By Rebecca Gibian / September 10, 2018

How America’s Only Deaf Football Team Tackled the National Anthem Protests

Gallaudet University Bison contemplated how to make their voices heard on a controversial issue.

national anthem
Gallaudet University, a liberal arts college with an emphasis on career development for deaf and hard of hearing students. (SAUL LOEB/AFP/GettyImages)

Last September, the Gallaudet University Bison, America’s only college football team for the deaf and hard-of-hearing, began to figure out whether and how to protest police violence during the national anthem. Some players had been kneeling during the anthem—it had been a year since Colin Kaepernick sat, and then took a knee, during the anthem to protest racial injustice in the country—and one player even yelled “F–k the national anthem,” into the sky at a home game. Following this incident, head coach Chuck Goldstein wanted his players to think about the protest. He encouraged them to find a way they could send a message together, as a team.

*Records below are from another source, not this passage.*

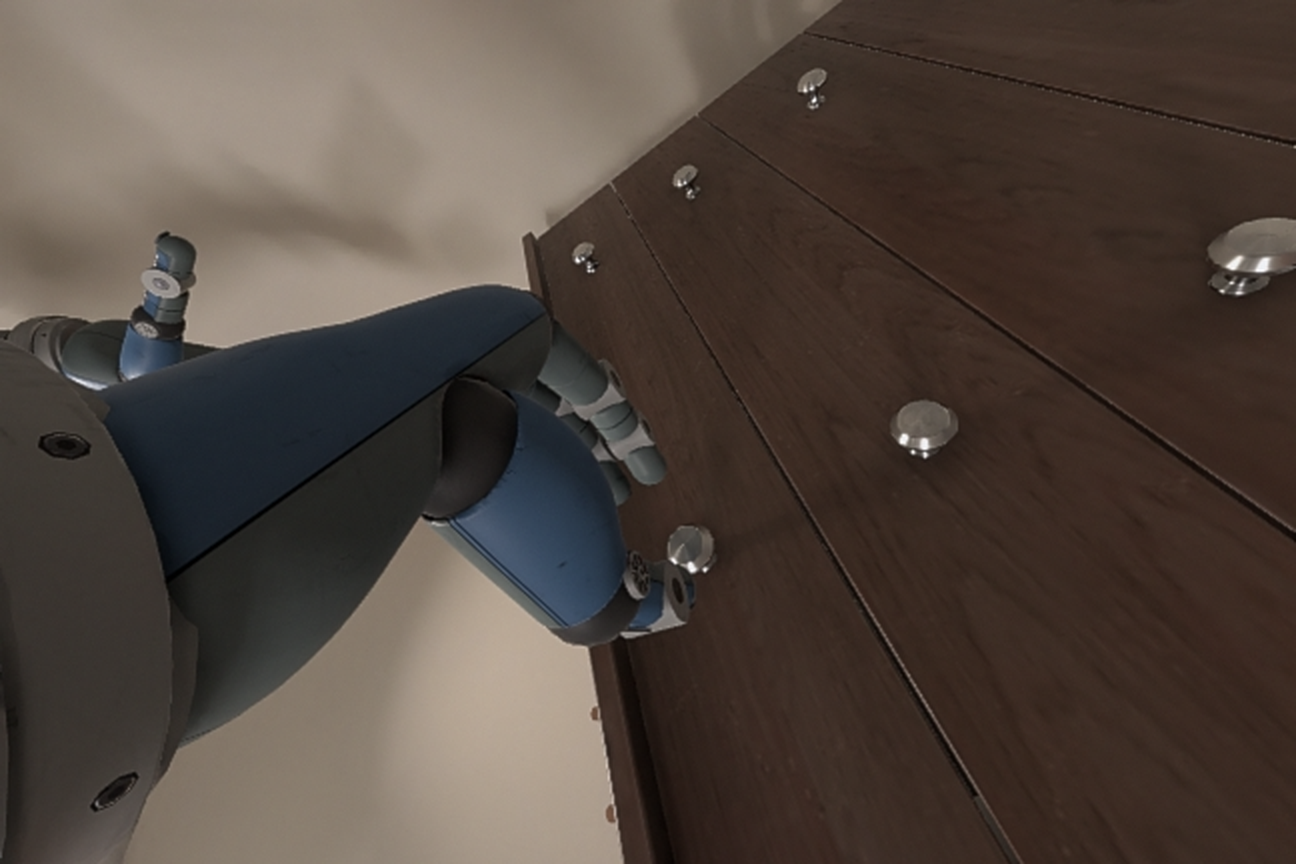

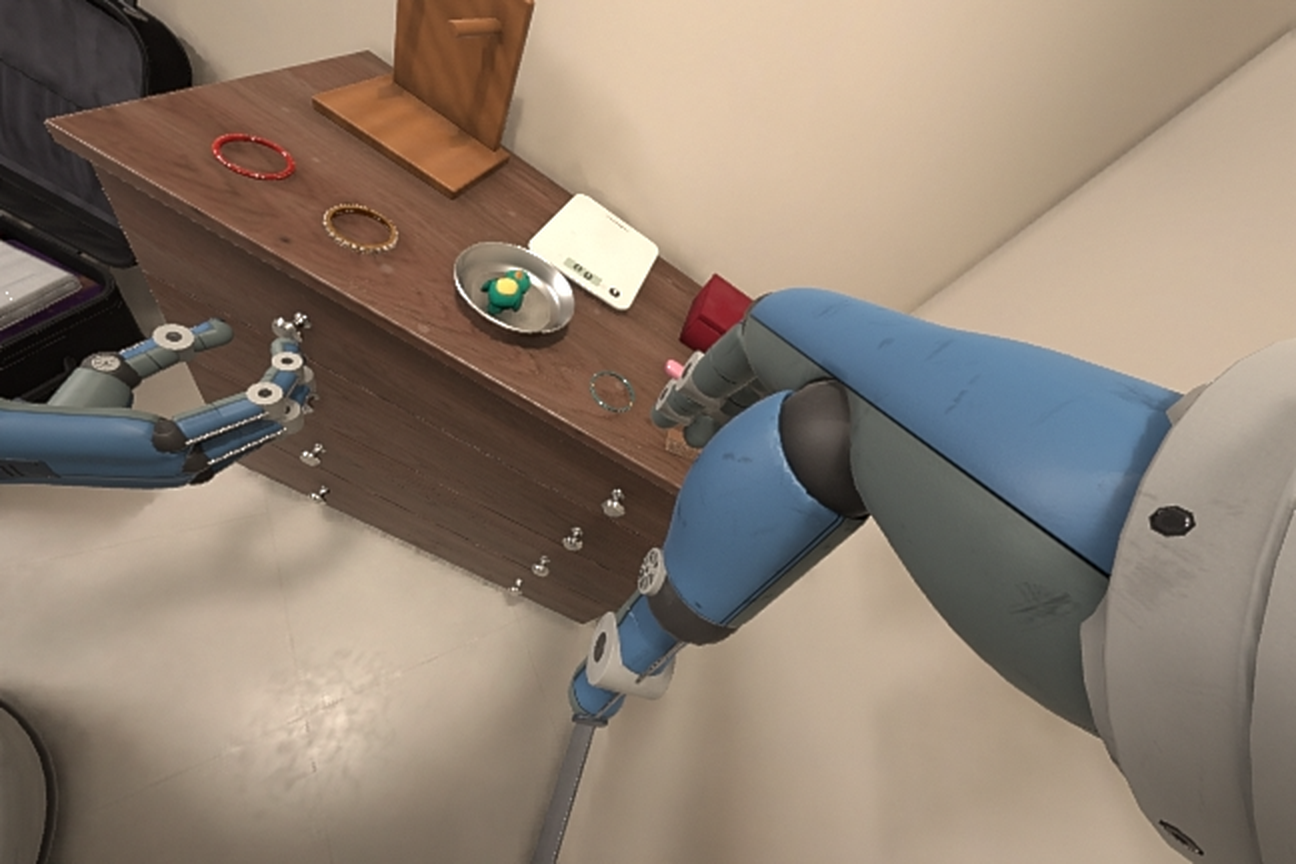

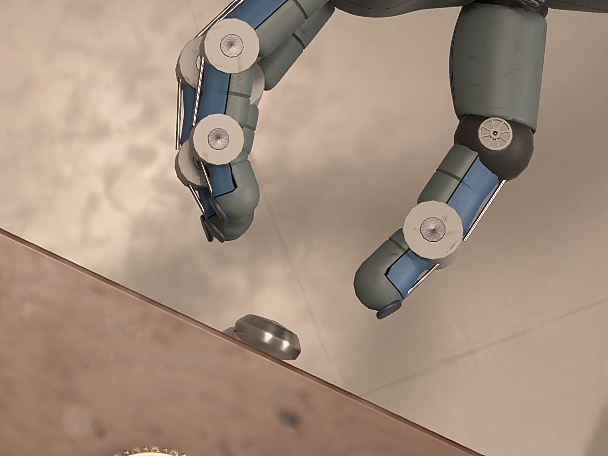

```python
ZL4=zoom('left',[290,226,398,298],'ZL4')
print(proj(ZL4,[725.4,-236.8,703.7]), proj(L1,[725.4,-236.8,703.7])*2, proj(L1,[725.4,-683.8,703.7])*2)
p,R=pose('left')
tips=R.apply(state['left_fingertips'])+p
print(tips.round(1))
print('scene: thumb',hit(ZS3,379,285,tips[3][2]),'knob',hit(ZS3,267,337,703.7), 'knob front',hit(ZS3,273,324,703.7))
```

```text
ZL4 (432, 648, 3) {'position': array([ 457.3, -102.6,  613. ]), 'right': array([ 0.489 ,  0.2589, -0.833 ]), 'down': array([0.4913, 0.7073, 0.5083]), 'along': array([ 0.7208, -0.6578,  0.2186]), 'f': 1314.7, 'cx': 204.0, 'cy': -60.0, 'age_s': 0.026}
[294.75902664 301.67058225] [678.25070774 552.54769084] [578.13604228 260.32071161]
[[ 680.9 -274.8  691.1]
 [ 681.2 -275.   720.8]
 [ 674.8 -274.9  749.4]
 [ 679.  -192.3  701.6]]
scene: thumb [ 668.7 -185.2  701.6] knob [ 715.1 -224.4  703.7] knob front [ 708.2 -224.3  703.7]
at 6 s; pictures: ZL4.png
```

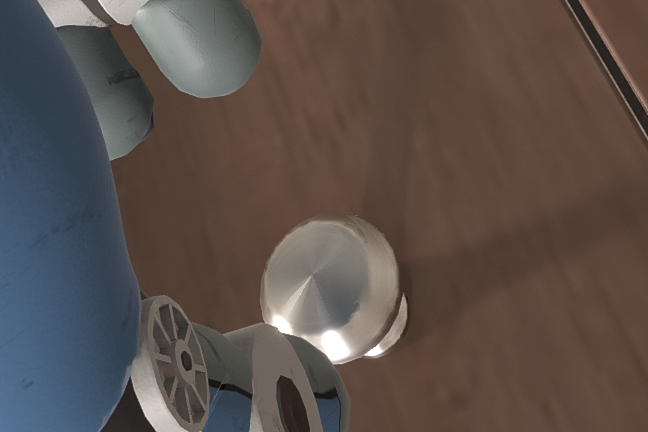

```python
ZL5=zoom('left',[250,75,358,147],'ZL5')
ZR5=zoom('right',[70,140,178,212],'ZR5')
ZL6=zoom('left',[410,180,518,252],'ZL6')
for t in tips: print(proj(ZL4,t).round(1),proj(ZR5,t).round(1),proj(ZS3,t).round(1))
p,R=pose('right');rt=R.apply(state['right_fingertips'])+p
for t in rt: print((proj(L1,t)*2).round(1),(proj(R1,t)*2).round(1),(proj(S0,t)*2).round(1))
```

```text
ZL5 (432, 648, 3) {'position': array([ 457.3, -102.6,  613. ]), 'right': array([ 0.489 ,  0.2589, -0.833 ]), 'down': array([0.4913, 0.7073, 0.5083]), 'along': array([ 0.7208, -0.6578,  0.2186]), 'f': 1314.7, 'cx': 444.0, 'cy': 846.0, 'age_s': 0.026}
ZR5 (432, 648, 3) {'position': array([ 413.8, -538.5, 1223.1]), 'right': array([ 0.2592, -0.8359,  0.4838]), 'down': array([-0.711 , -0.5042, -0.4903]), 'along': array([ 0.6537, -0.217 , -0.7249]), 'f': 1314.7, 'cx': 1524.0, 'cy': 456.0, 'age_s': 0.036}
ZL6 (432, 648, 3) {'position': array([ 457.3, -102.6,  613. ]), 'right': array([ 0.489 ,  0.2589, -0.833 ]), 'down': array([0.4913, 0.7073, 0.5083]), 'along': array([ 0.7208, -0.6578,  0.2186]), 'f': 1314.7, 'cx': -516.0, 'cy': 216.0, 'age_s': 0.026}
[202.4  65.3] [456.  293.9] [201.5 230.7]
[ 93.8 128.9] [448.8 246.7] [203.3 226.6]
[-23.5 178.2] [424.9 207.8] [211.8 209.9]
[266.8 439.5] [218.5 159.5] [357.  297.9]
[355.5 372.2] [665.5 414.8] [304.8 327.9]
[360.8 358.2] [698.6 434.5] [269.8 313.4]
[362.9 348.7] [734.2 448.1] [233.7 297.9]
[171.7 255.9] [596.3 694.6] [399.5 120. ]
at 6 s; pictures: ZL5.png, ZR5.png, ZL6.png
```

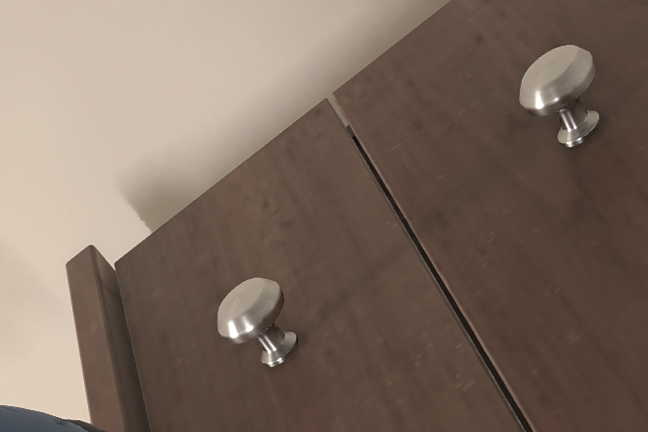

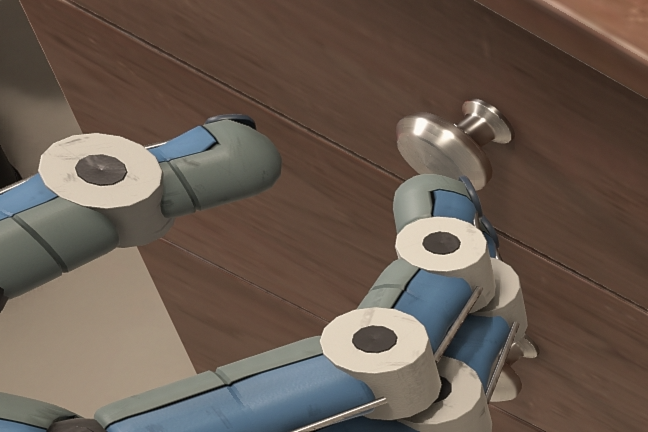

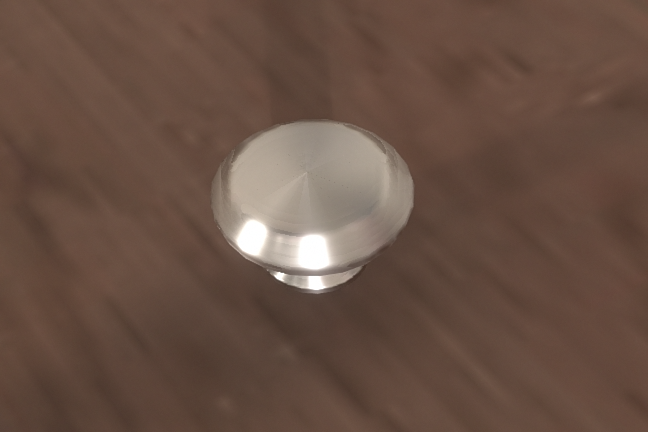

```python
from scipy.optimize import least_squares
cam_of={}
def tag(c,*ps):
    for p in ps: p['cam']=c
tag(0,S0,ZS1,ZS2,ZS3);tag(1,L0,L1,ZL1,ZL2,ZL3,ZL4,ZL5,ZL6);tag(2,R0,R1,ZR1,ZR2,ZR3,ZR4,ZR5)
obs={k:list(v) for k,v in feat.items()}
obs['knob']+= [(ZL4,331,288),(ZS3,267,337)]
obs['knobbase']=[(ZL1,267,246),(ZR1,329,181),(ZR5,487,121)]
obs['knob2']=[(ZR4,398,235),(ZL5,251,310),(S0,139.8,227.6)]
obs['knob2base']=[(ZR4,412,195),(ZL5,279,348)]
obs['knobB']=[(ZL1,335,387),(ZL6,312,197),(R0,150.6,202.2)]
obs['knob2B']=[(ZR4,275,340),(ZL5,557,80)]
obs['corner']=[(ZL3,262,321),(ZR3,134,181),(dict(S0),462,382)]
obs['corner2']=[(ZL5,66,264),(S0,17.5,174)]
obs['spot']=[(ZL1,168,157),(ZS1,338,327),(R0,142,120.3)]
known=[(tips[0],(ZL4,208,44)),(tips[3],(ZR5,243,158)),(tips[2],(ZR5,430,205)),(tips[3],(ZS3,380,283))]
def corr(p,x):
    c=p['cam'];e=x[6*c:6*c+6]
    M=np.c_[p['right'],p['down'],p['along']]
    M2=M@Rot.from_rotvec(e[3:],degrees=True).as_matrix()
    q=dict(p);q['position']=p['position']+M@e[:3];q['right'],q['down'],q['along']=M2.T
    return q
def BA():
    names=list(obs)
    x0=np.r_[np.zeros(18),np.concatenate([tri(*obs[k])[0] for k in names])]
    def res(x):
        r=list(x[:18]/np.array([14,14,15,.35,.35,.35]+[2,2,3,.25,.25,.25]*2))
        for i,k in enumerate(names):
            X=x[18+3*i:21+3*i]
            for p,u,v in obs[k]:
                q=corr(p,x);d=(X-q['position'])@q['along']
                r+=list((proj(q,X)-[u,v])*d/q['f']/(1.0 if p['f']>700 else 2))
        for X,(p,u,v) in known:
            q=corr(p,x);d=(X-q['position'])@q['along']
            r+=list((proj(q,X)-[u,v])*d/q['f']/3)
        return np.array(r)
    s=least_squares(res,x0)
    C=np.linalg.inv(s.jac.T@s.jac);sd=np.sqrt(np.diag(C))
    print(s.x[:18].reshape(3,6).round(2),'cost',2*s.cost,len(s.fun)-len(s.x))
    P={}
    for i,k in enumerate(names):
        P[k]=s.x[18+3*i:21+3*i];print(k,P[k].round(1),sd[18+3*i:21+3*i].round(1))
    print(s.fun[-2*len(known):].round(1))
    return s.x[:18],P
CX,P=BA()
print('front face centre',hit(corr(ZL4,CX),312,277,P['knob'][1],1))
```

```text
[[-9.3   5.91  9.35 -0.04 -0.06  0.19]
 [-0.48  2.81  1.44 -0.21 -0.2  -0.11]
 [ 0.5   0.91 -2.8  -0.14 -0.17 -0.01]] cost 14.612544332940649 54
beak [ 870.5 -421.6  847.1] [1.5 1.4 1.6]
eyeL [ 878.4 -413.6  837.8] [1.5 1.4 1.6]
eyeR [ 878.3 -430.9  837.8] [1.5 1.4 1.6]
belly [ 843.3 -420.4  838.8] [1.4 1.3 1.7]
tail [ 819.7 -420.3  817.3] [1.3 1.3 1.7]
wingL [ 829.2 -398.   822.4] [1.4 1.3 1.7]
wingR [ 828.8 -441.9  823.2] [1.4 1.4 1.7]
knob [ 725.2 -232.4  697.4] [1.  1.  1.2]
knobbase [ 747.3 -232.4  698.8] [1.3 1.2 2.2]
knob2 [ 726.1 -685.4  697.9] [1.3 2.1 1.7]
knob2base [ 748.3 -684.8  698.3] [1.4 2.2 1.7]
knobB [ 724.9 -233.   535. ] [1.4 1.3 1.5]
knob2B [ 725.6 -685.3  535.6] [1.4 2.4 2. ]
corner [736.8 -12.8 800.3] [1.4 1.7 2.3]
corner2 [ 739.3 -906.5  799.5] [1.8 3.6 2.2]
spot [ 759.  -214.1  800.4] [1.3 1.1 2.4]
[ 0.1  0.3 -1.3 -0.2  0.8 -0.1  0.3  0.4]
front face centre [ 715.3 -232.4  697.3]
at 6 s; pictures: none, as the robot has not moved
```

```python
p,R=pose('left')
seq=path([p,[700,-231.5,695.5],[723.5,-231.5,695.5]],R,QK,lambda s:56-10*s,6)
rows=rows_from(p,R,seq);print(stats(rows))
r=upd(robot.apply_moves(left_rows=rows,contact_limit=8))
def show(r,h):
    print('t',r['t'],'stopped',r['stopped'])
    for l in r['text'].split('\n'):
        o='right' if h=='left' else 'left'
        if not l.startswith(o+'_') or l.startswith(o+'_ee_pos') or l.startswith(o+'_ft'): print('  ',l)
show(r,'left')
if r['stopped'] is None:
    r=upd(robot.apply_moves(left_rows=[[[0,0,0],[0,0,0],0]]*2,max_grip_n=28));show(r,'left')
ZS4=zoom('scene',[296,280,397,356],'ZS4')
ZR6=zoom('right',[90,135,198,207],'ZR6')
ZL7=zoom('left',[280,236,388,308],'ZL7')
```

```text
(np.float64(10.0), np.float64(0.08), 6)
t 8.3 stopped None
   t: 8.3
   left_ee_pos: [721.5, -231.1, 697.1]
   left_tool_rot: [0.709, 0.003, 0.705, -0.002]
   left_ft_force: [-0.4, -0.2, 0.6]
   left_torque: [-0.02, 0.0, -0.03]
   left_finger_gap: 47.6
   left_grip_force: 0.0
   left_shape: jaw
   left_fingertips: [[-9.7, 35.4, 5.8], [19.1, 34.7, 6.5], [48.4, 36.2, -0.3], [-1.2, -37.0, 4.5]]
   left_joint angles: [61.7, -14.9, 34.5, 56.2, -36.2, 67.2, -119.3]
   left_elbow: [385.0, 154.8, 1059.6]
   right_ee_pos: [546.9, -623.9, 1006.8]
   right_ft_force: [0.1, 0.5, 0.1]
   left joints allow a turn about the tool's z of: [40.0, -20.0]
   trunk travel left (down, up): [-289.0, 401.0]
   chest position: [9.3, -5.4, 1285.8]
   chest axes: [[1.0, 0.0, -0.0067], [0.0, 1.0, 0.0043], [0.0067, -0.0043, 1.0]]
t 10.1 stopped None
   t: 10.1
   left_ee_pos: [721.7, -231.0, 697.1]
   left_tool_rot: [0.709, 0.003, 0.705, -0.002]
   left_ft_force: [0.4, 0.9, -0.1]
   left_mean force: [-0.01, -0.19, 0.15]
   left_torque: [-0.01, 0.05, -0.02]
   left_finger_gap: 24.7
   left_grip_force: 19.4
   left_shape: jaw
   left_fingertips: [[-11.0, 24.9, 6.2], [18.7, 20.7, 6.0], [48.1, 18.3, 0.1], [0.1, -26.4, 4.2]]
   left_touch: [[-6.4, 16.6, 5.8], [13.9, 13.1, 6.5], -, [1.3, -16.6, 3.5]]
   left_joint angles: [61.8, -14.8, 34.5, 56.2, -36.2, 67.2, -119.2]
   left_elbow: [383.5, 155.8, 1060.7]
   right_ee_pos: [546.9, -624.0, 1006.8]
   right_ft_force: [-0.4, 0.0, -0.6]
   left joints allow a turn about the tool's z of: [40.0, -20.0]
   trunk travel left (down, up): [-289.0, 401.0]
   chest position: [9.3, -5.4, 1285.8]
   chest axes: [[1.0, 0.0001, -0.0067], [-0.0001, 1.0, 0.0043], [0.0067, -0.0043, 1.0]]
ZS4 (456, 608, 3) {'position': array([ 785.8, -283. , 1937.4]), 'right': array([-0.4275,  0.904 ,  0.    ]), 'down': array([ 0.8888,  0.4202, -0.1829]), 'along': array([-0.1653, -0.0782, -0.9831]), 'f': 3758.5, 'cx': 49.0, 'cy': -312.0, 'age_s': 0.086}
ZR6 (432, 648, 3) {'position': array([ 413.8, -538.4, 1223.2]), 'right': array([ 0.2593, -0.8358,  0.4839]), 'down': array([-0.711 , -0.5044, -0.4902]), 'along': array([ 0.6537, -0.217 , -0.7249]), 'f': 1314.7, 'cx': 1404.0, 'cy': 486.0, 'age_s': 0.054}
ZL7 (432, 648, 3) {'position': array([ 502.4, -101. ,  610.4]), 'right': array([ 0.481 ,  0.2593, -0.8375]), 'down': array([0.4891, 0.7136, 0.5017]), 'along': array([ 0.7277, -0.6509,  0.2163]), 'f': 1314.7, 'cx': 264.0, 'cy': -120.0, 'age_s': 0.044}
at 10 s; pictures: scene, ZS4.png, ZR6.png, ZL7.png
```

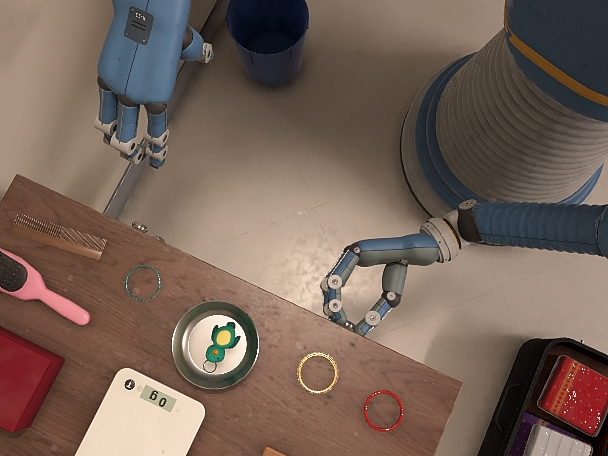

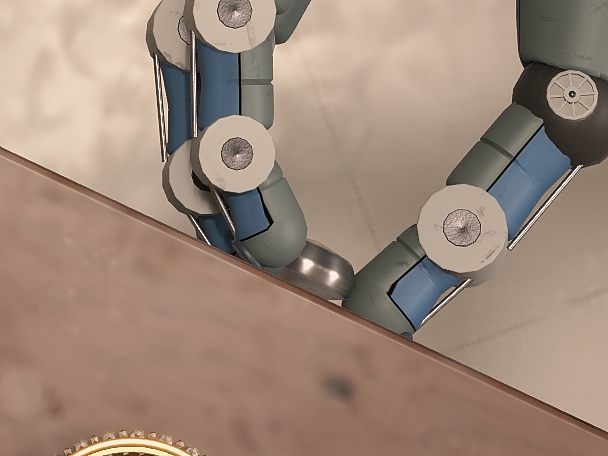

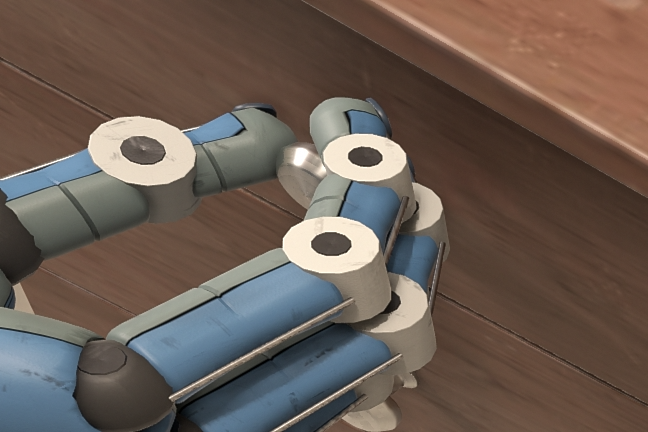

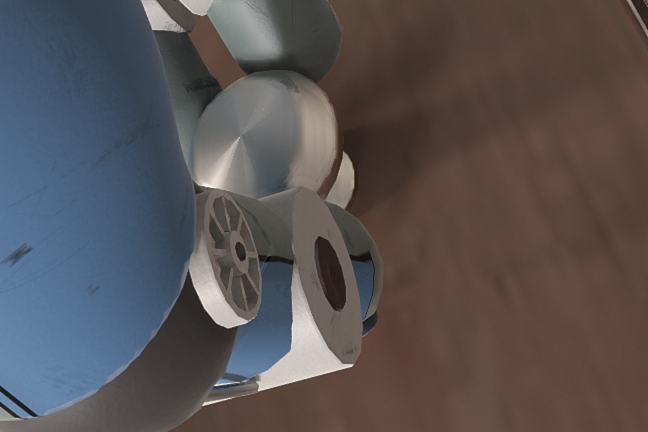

The New Yorker writes that Gallaudet’s team is a mixture of black, white, Latino, and Asian players from all over the country. Some players are deaf and communicate only through American Sign Language, others are hearing children of deaf adults, still others use cochlear implants, and some are hard-of-hearing but did not sign to communicate before arriving on campus.

“You can understand each person on the team, because each person is different. You’re from different places—different people have different struggles in life,” Goldstein told The New Yorker. Gallaudet is home to one of the country’s most politically conscious and active groups of students in the U.S., and its history with football and protest runs deep.